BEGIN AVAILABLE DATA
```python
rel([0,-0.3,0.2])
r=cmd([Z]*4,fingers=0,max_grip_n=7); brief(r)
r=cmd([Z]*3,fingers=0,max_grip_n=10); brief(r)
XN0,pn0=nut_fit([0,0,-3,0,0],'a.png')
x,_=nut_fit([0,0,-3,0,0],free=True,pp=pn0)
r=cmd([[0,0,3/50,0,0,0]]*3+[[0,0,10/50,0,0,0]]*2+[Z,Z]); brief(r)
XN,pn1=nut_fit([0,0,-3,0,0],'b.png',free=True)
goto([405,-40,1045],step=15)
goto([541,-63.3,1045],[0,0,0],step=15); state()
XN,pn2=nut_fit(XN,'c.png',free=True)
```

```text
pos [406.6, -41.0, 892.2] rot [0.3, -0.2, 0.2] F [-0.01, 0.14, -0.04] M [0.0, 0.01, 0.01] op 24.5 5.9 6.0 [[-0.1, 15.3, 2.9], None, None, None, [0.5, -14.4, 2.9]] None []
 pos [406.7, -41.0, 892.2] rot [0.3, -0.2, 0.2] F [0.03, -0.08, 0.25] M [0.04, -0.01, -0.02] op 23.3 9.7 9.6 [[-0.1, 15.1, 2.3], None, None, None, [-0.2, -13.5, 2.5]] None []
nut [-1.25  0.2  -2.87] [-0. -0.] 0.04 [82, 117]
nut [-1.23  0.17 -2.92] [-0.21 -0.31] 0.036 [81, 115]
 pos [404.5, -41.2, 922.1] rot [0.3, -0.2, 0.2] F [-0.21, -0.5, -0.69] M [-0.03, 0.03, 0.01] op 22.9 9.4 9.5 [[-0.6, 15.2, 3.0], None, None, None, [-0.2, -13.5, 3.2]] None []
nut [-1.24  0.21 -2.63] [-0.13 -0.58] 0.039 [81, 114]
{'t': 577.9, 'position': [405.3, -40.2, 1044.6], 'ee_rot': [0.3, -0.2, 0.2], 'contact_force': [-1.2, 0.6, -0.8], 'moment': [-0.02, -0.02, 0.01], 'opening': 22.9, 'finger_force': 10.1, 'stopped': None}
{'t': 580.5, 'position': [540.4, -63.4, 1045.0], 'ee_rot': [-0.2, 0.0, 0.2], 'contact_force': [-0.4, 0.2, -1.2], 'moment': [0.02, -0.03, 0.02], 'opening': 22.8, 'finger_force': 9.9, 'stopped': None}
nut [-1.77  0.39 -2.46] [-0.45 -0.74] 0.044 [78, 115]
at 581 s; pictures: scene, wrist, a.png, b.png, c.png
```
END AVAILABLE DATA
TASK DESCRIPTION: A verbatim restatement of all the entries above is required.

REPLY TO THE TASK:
```python
rel([0,-0.3,0.2])
r=cmd([Z]*4,fingers=0,max_grip_n=7); brief(r)
r=cmd([Z]*3,fingers=0,max_grip_n=10); brief(r)
XN0,pn0=nut_fit([0,0,-3,0,0],'a.png')
x,_=nut_fit([0,0,-3,0,0],free=True,pp=pn0)
r=cmd([[0,0,3/50,0,0,0]]*3+[[0,0,10/50,0,0,0]]*2+[Z,Z]); brief(r)
XN,pn1=nut_fit([0,0,-3,0,0],'b.png',free=True)
goto([405,-40,1045],step=15)
goto([541,-63.3,1045],[0,0,0],step=15); state()
XN,pn2=nut_fit(XN,'c.png',free=True)
```

```text
pos [406.6, -41.0, 892.2] rot [0.3, -0.2, 0.2] F [-0.01, 0.14, -0.04] M [0.0, 0.01, 0.01] op 24.5 5.9 6.0 [[-0.1, 15.3, 2.9], None, None, None, [0.5, -14.4, 2.9]] None []
 pos [406.7, -41.0, 892.2] rot [0.3, -0.2, 0.2] F [0.03, -0.08, 0.25] M [0.04, -0.01, -0.02] op 23.3 9.7 9.6 [[-0.1, 15.1, 2.3], None, None, None, [-0.2, -13.5, 2.5]] None []
nut [-1.25  0.2  -2.87] [-0. -0.] 0.04 [82, 117]
nut [-1.23  0.17 -2.92] [-0.21 -0.31] 0.036 [81, 115]
 pos [404.5, -41.2, 922.1] rot [0.3, -0.2, 0.2] F [-0.21, -0.5, -0.69] M [-0.03, 0.03, 0.01] op 22.9 9.4 9.5 [[-0.6, 15.2, 3.0], None, None, None, [-0.2, -13.5, 3.2]] None []
nut [-1.24  0.21 -2.63] [-0.13 -0.58] 0.039 [81, 114]
{'t': 577.9, 'position': [405.3, -40.2, 1044.6], 'ee_rot': [0.3, -0.2, 0.2], 'contact_force': [-1.2, 0.6, -0.8], 'moment': [-0.02, -0.02, 0.01], 'opening': 22.9, 'finger_force': 10.1, 'stopped': None}
{'t': 580.5, 'position': [540.4, -63.4, 1045.0], 'ee_rot': [-0.2, 0.0, 0.2], 'contact_force': [-0.4, 0.2, -1.2], 'moment': [0.02, -0.03, 0.02], 'opening': 22.8, 'finger_force': 9.9, 'stopped': None}
nut [-1.77  0.39 -2.46] [-0.45 -0.74] 0.044 [78, 115]
at 581 s; pictures: scene, wrist, a.png, b.png, c.png
```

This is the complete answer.